Capítulo 39

Angelo Pineiro, Blanket, admiró la habitación. Últimamente había tenido muy pocas ocasiones de empaparse de ella. Había prestado atención cuando llamó su contacto, pero luego se despistó. Contempló los hermosos retratos al óleo de la familia de Michael que cubrían las paredes rojo cereza. El linaje se remontaba muchas generaciones atrás. Aquellos cuadros tenían algo de romántico, y Blanket confiaba en que algún día lo recordaran así, como un hombre cuya vida era merecedora de un cuadro como aquéllos. Iba camino de ello, no había duda.

Con sus ventanas altas, sus columnas de mármol y sus alfombras persas auténticas, el ático de Michael DiForio era verdaderamente un museo de arte moderno. Blanket miró a DiForio, que, sentado en su sillón de cuero Salerno, tenía los ojos fijos en el techo como si esperara una intervención divina. Las voces del teléfono sonaban llenas de interferencias, apenas se entendían. Cuando la comunicación se cortó, Blanket esperó la reacción de Michael. Sólo recibió silencio.

– ¿Has oído eso, Mike? -Blanket casi veía girar los engranajes en la cabeza de Michael DiForio. No había duda de que la policía llegaría en cuestión de minutos. Eso por no hablar de que aquel maldito bala perdida de Barnes no aparecía por ninguna parte. Blanket conocía a Barnes tan bien como podía conocerse a un fantasma. El asesino era un purasangre, imposible de detener, de valor incalculable cuando llevaba las anteojeras puestas. Pero se había perdido por el camino. Por lo visto recuperar el paquete era ahora secundario para Barnes, y ése era el problema.

– Llama al Hacha -dijo por fin DiForio mientras se levantaba y se acercaba a la balaustrada de madera labrada-. Quiero darle una última oportunidad a ese cretino.

Blanket vio que tenía los nudillos blancos de agarrarse a la silla. Sabía lo mucho que necesitaba Michael aquel paquete, cuánto tiempo y dinero había gastado acumulando los tesoros que contenía. Si caía en las manos equivocadas, podía retrasar años sus operaciones; quizá décadas. Michael perdería su gran oportunidad (quizá la única) de apoderarse de aquella mísera ciudad.

El puto Gustofson… El tipo estaba en las últimas cuando DiForio le ofreció aquel encargo. Y luego aquel yonqui de mierda lo había echado todo a perder a lo grande. Por la razón que fuera, Luis Guzmán, el intermediario, no había recibido el álbum. Ahora John Fredrickson estaba muerto y estaba a punto de estallar una tormenta del tamaño de tres estados.

– Jefe, ¿quieres que vaya con algunos hombres a ese edificio, a ver si encuentro a Parker?

Michael negó con la cabeza.

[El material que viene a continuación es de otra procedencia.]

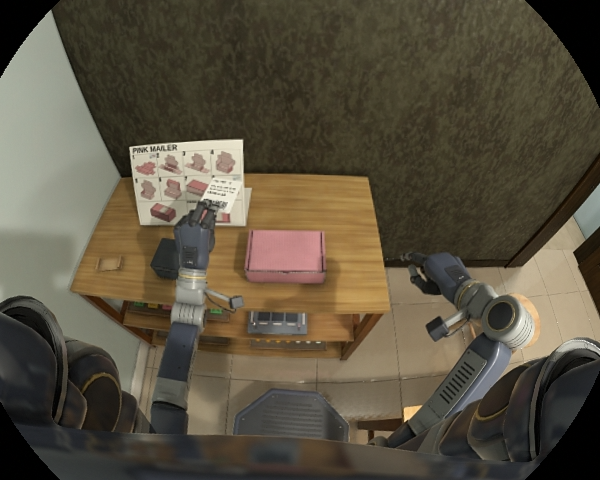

Tenía los ojos cerrados.

– Cuando llegues el edificio estará lleno de policías y federales. Si sólo mandamos a Barnes, puede que haya todavía una oportunidad de que entre y salga sin que lo vean. Si mandaras a tus hombres, sería como si un grupo de niños retrasados intentara manejar un buldózer.

Blanket extendió las manos, suplicante.

– Mike, no creo que Barnes siga comprometido con, ya sabes, con la causa. Creo que quiere matar a Parker. Me parece que nuestro paquete ya no está en su lista de prioridades.

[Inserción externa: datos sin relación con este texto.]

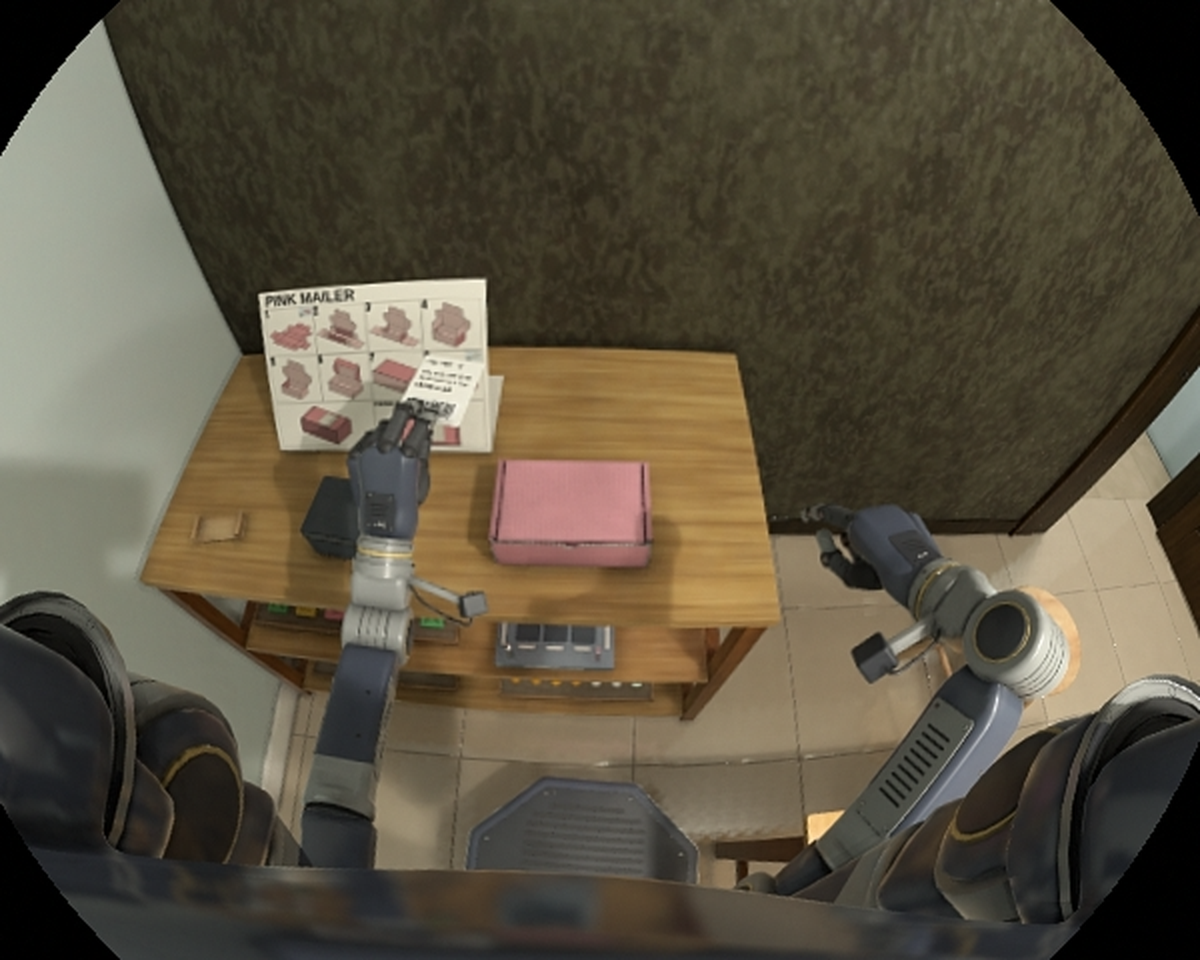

DiForio se pasó una mano por el pelo. Blanket consideraba la capacidad de reflexión de Michael una fuente de orgullo para toda la organización. Tener un líder impetuoso era como tener un líder y no tener plan, ni visión de conjunto, y cualquier organización así dirigida estaba abocada al fracaso. Michael, en cambio, siempre tenía un plan. Pero había sido imposible prever aquella situación.

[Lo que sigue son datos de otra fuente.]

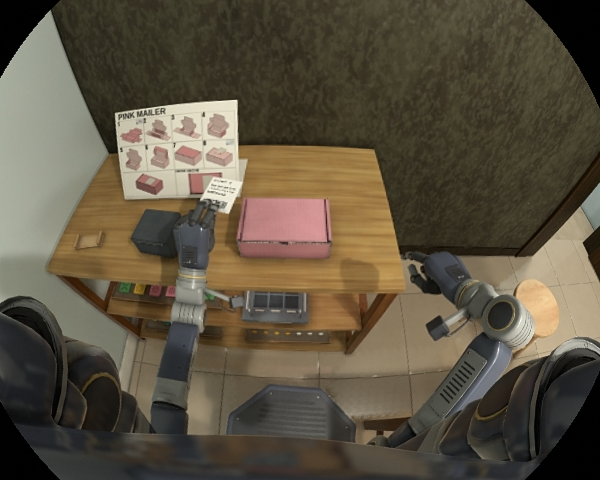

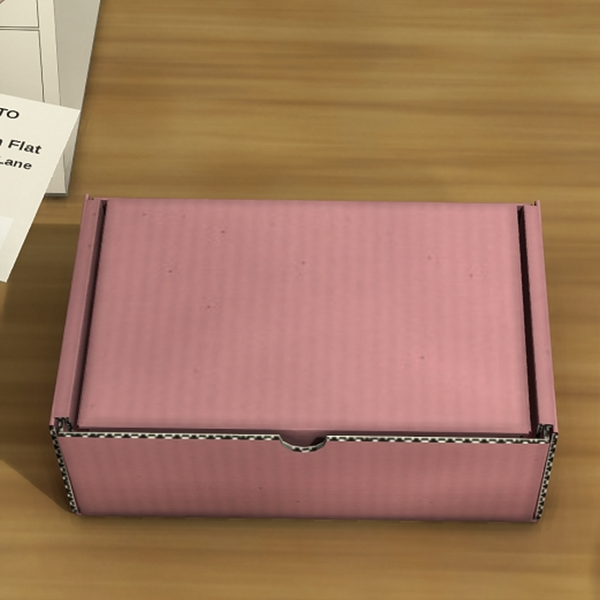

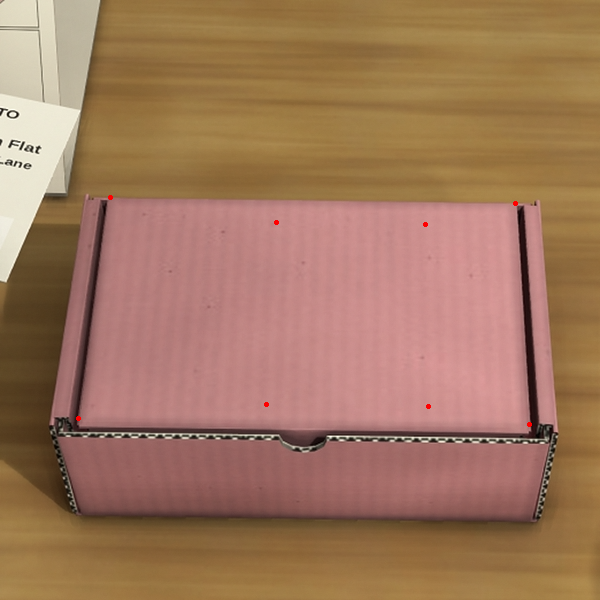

El plan debería haber sido infalible. Los Guzmán nunca fallaban. Hans Gustofson estaba al borde de la ruina y era maleable. John Fredrickson era el más leal de los empleados. Parker era el comodín de la baraja que no podían haber previsto. Y, cómo no, lo había echado todo a perder. Un reloj de precisión hecho añicos por un martillo invisible.

Michael fijó de pronto los ojos en él.

– Manda cuatro hombres a ese edificio de la 80 Este. Quiero que hagan todo lo posible por encontrar a Parker antes que la policía. Y diles que se mantengan alerta por si ven a Barnes. Es imposible saber de qué es capaz ese hombre.

– Tienes razón, Mike -Blanket se dio la vuelta para salir.

– Espera, Angelo.

Blanket se volvió.

– ¿Sí, jefe?

– Asegúrate de que los cuatro que mandas son prescindibles.